Methods in 1st segment
- Mayor of Quito read the constitution out loud
- Protesters boycotted public transportation
Methods in 2nd segment
- Demonstrators ignored the president's state of emergency decree
- The commander of the Army opposed the president's state of emergency
Methods in 3rd segment
Methods in 4th segment
Methods in 5th segment
Methods in 6th segment
- Chief of police refused to follow orders to use repressive violence
- Protesters blocked airplanes from leaving the airport to prevent Gutiérrez from fleeing
Additional methods (Timing Unknown)
Involvement of social elites
Nonviolent responses of opponent
Groups in 6th Segment
Success in achieving specific demands/goals
Notes on outcomes
Retired Colonel Lucio Gutiérrez won the 2002 presidential elections in Ecuador after emerging as a popular ally of the poor during the years following a 2000 coup d’etat. A series of decisions followed his becoming president that increased the country’s International Monetary Fund debt and approved exploitation of oil on indigenous land.

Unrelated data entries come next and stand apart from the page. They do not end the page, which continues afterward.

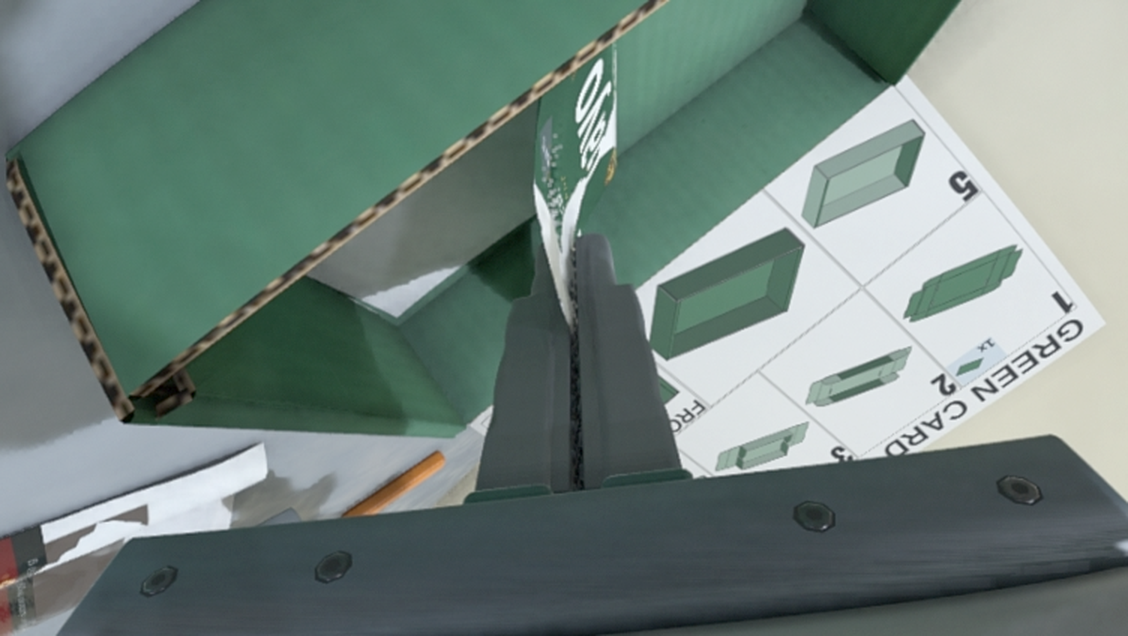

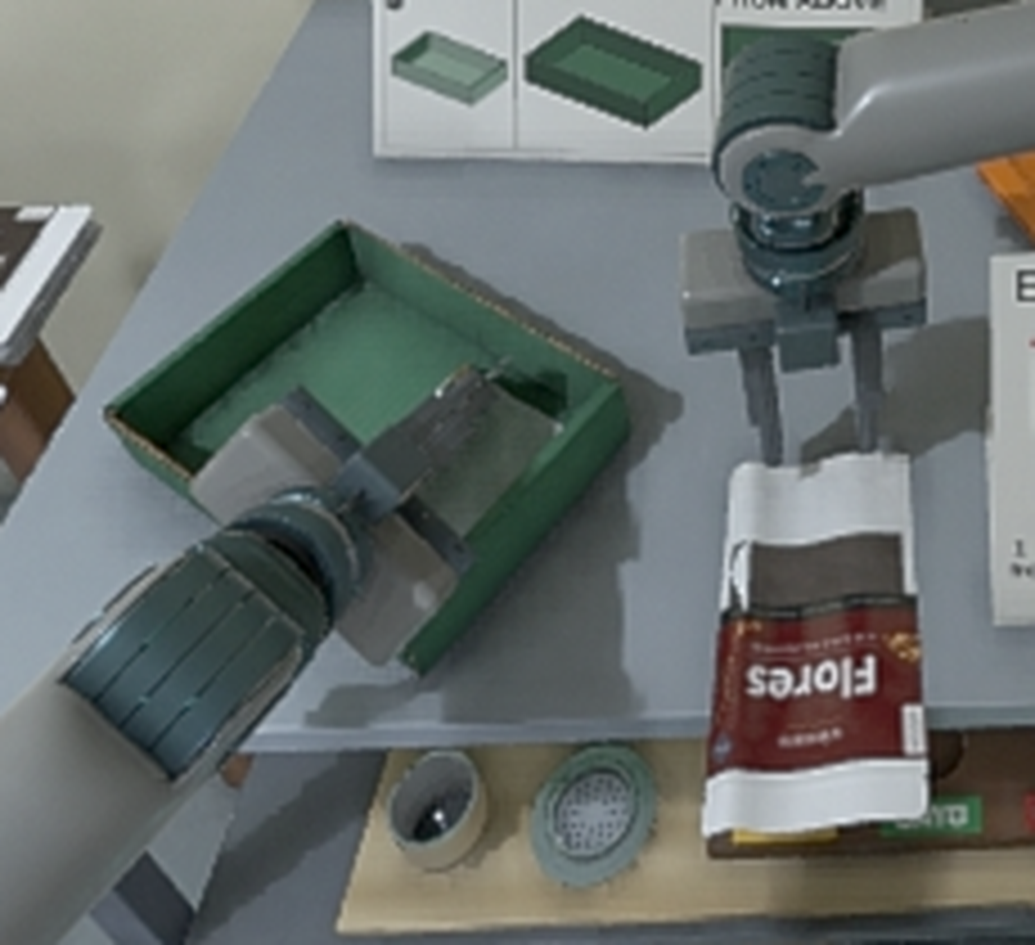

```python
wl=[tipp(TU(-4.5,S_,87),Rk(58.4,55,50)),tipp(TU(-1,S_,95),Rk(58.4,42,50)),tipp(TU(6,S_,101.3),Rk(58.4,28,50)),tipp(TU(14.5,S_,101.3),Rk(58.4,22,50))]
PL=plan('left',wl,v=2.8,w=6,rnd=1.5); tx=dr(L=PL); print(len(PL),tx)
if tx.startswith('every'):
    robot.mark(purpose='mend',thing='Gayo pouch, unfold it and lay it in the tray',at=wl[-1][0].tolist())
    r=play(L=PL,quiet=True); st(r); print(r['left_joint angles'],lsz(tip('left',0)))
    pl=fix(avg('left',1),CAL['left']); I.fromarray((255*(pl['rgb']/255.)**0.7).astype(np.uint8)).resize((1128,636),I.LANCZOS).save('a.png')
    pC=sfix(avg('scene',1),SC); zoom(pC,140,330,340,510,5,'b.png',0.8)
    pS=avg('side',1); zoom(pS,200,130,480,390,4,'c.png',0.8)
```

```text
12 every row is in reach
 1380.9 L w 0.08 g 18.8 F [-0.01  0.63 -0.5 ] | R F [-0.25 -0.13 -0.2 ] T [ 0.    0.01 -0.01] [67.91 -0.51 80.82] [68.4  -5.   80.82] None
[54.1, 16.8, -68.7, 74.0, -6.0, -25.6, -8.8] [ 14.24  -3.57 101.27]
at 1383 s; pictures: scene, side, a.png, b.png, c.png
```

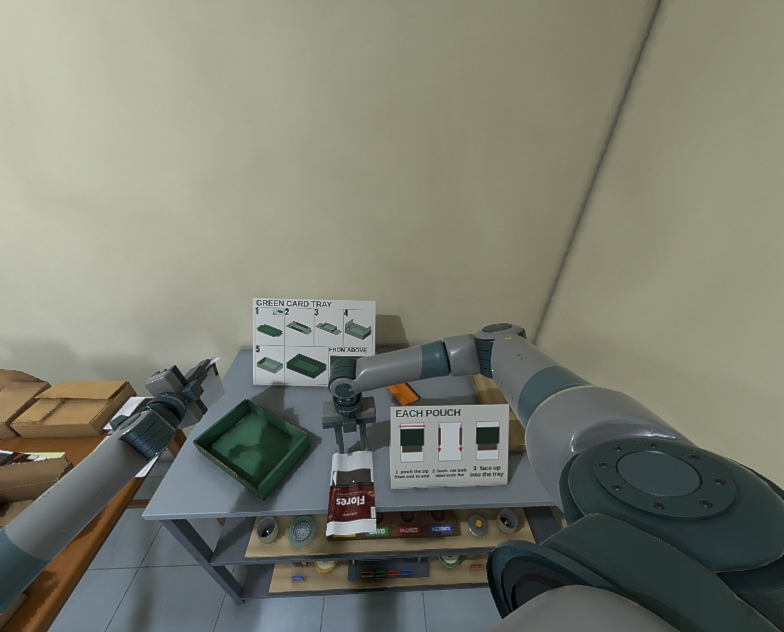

In December 2004, President Gutiérrez dissolved the Supreme Court and appointed justices who supported him. On 26 January and then again on 16 February 2005, thousands of Ecuadorians demonstrated in Quito and Guayaquil in protest of the December manipulation of the court.
In March 2005, the court canceled charges against exiled former President Abdalá Bucaram, allowing him to return to the country after eight years in Panama. When Bucaram returned, on 5 April 5,000 people protested outside the National Congress. Police used violence and tear gas to quickly disperse the demonstrators.
Quito Mayor Paco Moncayo and authorities from six provinces set up the Quito Citizens’ Assembly and then called for a strike, demanding that a new court be set up. On 13 April thousands of residents in Quito participated in the strike, closing down public transportation, education and local government buildings.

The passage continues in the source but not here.